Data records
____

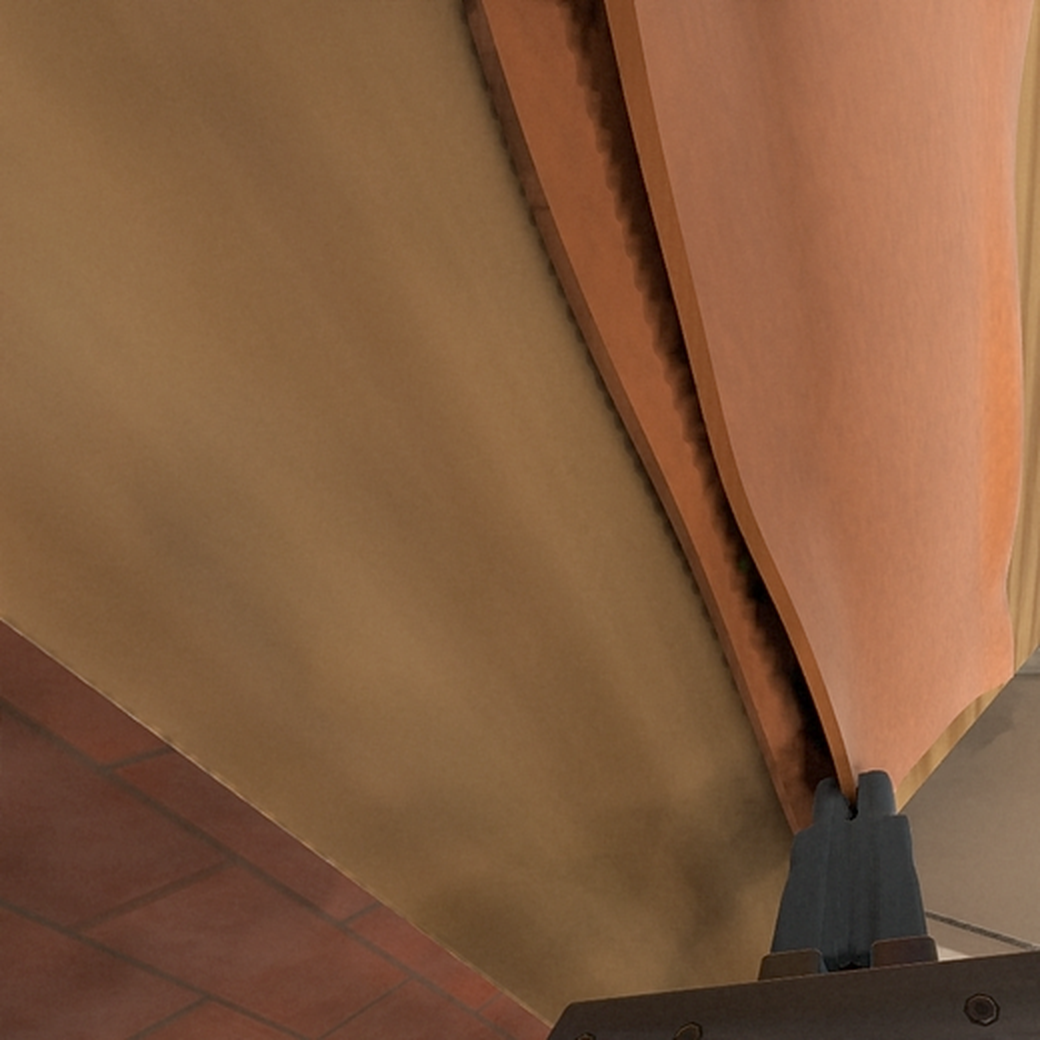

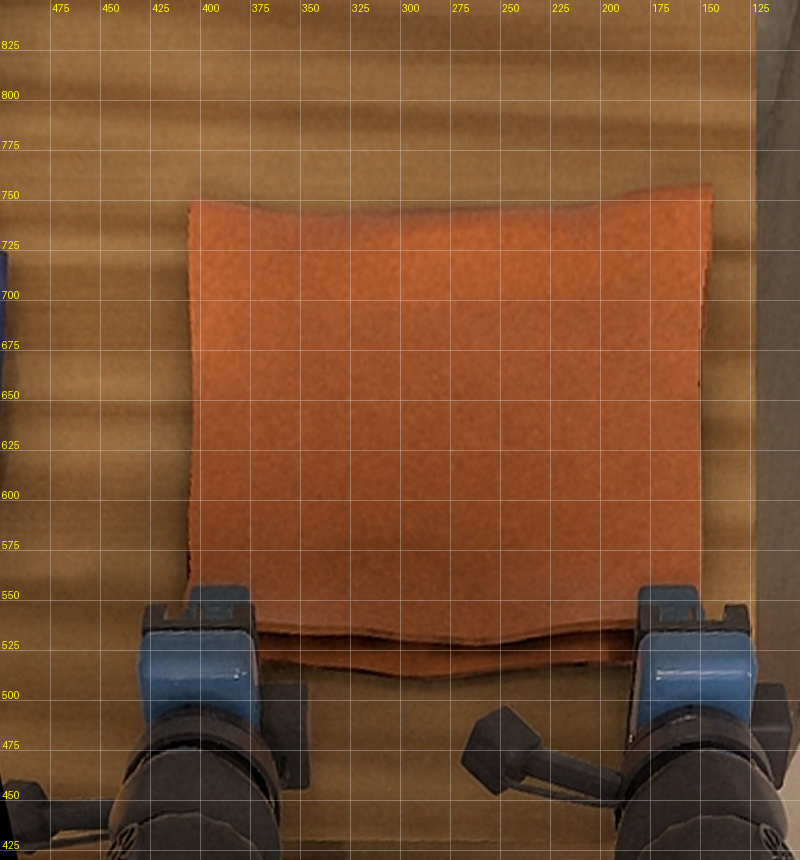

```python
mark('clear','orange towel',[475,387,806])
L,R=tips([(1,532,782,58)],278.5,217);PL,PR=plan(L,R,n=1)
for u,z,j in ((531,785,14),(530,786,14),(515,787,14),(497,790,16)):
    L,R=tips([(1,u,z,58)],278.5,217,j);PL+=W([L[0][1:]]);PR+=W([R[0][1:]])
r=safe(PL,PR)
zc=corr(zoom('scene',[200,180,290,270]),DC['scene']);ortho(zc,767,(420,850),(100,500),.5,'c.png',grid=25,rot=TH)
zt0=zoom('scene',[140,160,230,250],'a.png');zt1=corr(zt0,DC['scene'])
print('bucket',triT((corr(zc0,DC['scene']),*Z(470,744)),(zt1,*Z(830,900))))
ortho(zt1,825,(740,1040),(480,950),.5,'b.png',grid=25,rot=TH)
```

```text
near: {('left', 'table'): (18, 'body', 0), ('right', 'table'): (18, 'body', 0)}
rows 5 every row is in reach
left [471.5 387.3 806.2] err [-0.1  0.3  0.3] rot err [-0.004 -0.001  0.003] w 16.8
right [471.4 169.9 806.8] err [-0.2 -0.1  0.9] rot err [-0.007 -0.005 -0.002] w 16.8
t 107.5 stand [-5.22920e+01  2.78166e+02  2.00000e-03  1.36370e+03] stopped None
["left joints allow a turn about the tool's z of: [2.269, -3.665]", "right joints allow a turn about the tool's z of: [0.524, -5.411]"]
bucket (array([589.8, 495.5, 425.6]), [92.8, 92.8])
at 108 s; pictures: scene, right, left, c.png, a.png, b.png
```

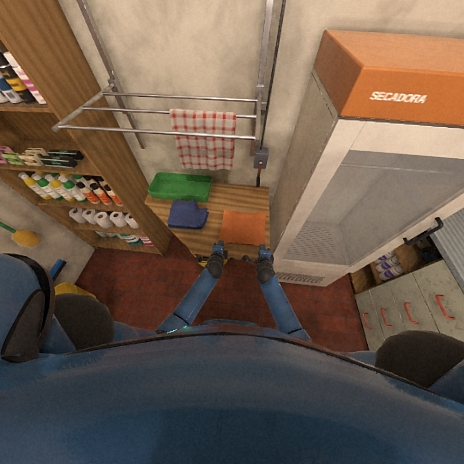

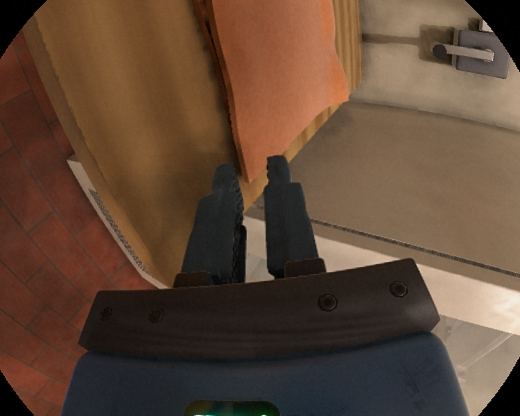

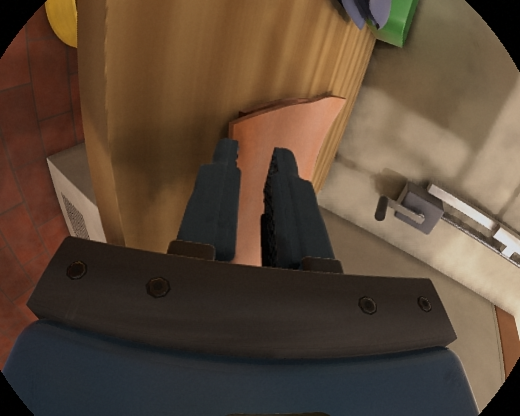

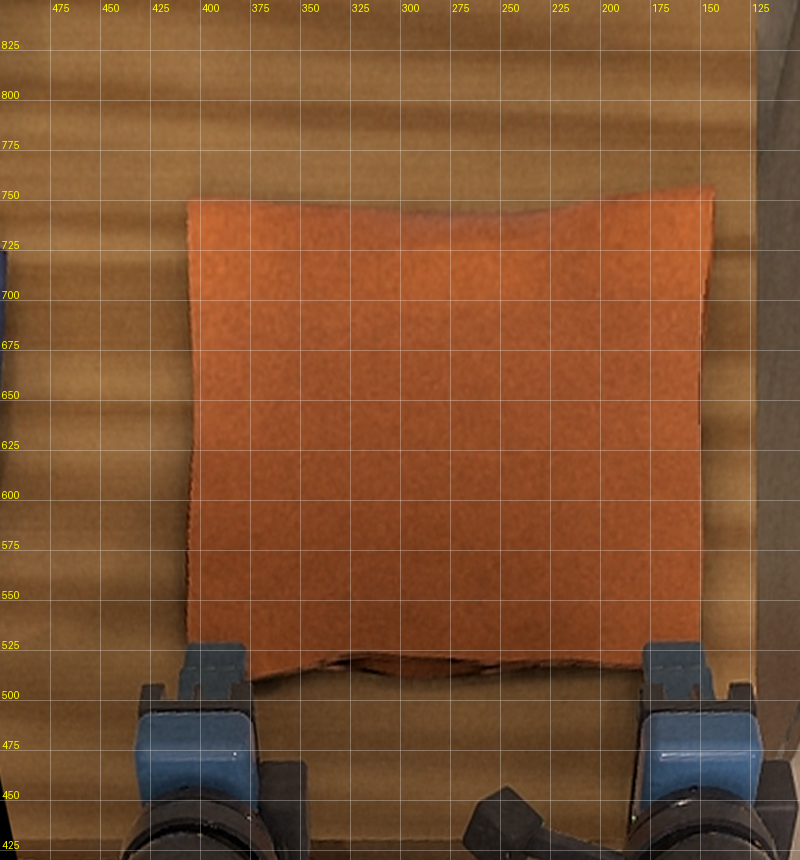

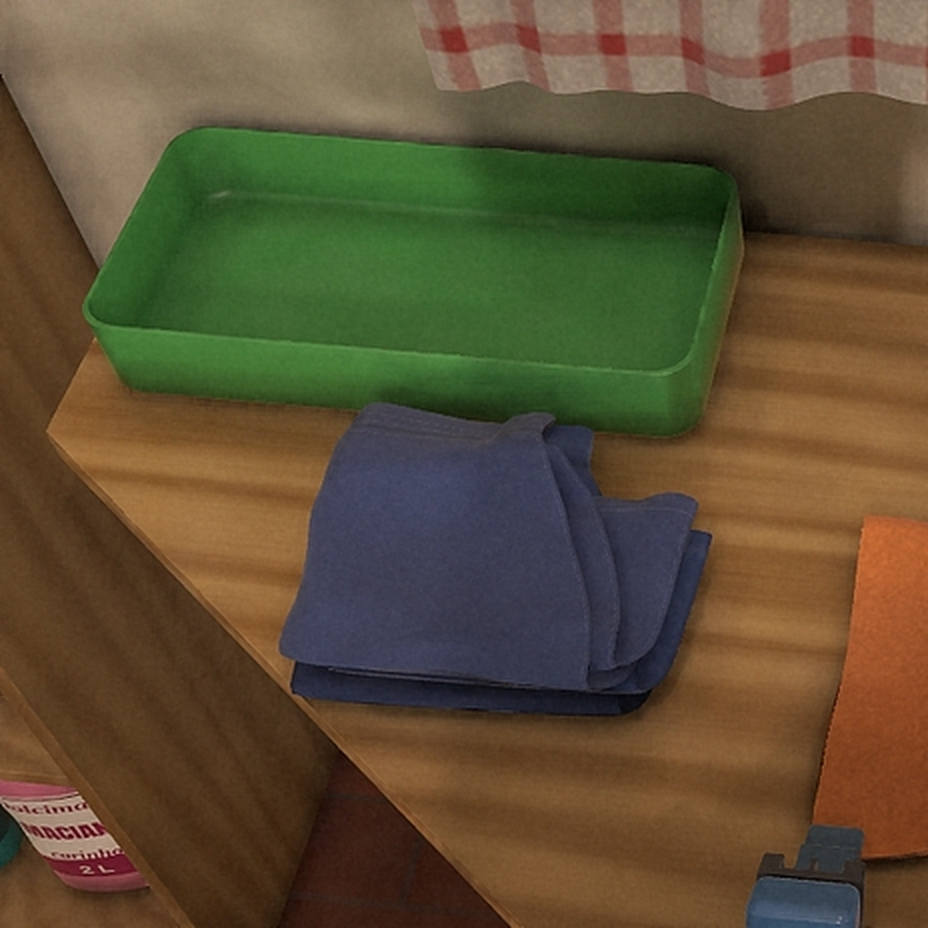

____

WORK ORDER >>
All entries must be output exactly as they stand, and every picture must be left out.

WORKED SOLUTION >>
```python
mark('clear','orange towel',[475,387,806])
L,R=tips([(1,532,782,58)],278.5,217);PL,PR=plan(L,R,n=1)
for u,z,j in ((531,785,14),(530,786,14),(515,787,14),(497,790,16)):
    L,R=tips([(1,u,z,58)],278.5,217,j);PL+=W([L[0][1:]]);PR+=W([R[0][1:]])
r=safe(PL,PR)
zc=corr(zoom('scene',[200,180,290,270]),DC['scene']);ortho(zc,767,(420,850),(100,500),.5,'c.png',grid=25,rot=TH)
zt0=zoom('scene',[140,160,230,250],'a.png');zt1=corr(zt0,DC['scene'])
print('bucket',triT((corr(zc0,DC['scene']),*Z(470,744)),(zt1,*Z(830,900))))
ortho(zt1,825,(740,1040),(480,950),.5,'b.png',grid=25,rot=TH)
```

```text
near: {('left', 'table'): (18, 'body', 0), ('right', 'table'): (18, 'body', 0)}
rows 5 every row is in reach
left [471.5 387.3 806.2] err [-0.1  0.3  0.3] rot err [-0.004 -0.001  0.003] w 16.8
right [471.4 169.9 806.8] err [-0.2 -0.1  0.9] rot err [-0.007 -0.005 -0.002] w 16.8
t 107.5 stand [-5.22920e+01  2.78166e+02  2.00000e-03  1.36370e+03] stopped None
["left joints allow a turn about the tool's z of: [2.269, -3.665]", "right joints allow a turn about the tool's z of: [0.524, -5.411]"]
bucket (array([589.8, 495.5, 425.6]), [92.8, 92.8])
at 108 s; pictures: scene, right, left, c.png, a.png, b.png
```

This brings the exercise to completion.